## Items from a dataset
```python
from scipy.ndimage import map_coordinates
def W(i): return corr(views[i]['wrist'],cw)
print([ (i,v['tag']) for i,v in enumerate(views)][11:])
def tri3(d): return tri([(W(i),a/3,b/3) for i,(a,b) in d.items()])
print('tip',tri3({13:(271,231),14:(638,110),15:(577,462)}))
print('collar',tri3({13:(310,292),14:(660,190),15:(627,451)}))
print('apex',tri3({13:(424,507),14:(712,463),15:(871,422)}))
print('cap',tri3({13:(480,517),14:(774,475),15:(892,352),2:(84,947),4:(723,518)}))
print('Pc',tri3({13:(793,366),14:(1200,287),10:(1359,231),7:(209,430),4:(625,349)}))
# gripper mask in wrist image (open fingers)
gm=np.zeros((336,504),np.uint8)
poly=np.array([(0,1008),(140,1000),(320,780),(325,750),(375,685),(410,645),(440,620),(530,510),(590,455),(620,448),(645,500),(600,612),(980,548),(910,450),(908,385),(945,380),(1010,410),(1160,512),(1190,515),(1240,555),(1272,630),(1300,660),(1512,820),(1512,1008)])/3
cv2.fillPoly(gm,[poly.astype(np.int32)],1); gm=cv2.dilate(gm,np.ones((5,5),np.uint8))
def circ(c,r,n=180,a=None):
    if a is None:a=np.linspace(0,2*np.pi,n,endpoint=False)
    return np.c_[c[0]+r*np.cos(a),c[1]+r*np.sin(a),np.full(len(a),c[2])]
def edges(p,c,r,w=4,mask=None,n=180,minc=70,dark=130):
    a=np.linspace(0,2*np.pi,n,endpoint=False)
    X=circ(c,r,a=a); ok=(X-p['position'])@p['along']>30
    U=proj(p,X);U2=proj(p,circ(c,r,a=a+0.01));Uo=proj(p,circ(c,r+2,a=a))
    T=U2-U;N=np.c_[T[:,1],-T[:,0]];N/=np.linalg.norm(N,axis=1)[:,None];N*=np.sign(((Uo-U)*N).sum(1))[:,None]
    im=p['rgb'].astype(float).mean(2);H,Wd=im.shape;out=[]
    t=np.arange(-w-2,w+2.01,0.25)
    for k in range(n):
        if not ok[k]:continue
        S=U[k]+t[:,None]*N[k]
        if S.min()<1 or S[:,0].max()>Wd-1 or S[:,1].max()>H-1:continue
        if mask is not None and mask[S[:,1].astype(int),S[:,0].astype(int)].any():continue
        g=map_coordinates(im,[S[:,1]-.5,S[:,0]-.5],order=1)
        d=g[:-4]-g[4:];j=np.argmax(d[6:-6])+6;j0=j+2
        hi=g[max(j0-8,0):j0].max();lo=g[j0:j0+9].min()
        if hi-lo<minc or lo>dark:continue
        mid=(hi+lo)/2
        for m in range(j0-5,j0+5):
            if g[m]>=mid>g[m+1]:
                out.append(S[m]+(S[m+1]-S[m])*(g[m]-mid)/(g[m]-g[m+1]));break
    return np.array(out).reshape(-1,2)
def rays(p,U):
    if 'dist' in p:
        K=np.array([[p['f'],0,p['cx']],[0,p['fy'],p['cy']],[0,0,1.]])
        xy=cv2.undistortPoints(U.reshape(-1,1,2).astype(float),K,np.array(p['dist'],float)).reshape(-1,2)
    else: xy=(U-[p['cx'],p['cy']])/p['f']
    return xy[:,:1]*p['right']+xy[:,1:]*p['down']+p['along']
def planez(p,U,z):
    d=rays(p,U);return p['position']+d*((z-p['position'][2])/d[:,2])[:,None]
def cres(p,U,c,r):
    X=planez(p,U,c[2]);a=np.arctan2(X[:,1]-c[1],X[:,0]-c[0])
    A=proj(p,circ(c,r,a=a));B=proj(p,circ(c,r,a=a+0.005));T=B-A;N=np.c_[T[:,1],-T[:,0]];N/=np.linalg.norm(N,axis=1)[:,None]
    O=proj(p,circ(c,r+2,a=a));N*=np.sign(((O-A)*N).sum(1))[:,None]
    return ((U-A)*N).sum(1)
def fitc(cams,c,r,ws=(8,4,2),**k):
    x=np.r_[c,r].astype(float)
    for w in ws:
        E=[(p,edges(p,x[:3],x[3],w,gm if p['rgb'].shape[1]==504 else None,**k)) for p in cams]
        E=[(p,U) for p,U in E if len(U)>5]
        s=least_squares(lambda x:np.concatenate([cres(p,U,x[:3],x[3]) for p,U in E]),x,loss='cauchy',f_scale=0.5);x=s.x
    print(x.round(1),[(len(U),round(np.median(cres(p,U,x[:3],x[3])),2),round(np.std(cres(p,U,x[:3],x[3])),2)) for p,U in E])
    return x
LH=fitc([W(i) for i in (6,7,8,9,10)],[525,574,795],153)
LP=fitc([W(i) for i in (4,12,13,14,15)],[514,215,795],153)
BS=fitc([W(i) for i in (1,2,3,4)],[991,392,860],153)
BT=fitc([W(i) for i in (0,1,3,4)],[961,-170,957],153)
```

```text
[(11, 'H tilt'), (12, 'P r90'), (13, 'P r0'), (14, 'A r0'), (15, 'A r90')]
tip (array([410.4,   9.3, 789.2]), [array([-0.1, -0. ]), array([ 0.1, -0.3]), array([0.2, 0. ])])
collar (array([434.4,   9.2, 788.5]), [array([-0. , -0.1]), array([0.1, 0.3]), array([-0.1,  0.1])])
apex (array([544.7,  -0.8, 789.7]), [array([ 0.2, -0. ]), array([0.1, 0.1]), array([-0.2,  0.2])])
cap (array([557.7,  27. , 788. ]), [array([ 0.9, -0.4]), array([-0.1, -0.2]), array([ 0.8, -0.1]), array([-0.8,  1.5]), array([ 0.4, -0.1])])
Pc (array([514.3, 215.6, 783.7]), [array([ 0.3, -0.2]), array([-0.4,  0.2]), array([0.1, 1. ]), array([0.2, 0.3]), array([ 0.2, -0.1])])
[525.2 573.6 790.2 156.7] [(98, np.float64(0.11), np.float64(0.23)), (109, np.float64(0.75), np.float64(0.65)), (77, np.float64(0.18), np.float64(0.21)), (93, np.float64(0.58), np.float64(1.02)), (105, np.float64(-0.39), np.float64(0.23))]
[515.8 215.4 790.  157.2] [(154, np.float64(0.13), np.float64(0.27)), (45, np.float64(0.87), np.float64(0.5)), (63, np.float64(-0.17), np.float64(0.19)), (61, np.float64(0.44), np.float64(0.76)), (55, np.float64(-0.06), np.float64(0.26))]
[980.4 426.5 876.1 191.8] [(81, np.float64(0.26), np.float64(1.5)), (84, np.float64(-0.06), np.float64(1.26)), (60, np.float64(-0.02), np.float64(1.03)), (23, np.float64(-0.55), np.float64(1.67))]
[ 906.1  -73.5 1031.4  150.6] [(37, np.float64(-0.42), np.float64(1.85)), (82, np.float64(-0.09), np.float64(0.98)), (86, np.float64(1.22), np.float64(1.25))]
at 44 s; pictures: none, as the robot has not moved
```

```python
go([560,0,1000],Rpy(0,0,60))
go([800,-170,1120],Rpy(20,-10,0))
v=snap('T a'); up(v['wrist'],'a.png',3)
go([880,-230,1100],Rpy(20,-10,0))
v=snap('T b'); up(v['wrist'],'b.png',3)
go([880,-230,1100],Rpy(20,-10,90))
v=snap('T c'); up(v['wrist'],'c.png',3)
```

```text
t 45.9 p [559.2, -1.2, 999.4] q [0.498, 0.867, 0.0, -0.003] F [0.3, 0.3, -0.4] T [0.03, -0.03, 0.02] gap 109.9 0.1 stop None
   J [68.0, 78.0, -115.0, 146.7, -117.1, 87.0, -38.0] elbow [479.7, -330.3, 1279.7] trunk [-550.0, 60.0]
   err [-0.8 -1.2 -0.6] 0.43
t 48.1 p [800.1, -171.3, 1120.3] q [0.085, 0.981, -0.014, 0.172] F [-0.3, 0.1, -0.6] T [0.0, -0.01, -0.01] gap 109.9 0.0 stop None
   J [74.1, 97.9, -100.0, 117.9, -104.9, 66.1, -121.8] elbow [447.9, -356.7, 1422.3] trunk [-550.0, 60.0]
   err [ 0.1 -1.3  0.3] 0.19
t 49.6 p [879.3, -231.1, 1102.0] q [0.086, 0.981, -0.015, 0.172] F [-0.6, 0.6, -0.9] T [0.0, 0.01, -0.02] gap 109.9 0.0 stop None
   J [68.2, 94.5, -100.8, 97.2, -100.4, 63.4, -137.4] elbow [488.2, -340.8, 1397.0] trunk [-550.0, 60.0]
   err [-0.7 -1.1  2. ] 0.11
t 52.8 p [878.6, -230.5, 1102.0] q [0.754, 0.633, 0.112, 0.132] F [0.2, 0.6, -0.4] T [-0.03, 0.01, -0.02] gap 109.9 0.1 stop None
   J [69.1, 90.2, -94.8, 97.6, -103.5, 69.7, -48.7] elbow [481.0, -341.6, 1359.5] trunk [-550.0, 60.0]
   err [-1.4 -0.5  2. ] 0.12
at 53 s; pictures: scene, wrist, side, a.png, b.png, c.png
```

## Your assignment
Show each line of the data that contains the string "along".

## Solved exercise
    X=circ(c,r,a=a); ok=(X-p['position'])@p['along']>30
    return xy[:,:1]*p['right']+xy[:,1:]*p['down']+p['along']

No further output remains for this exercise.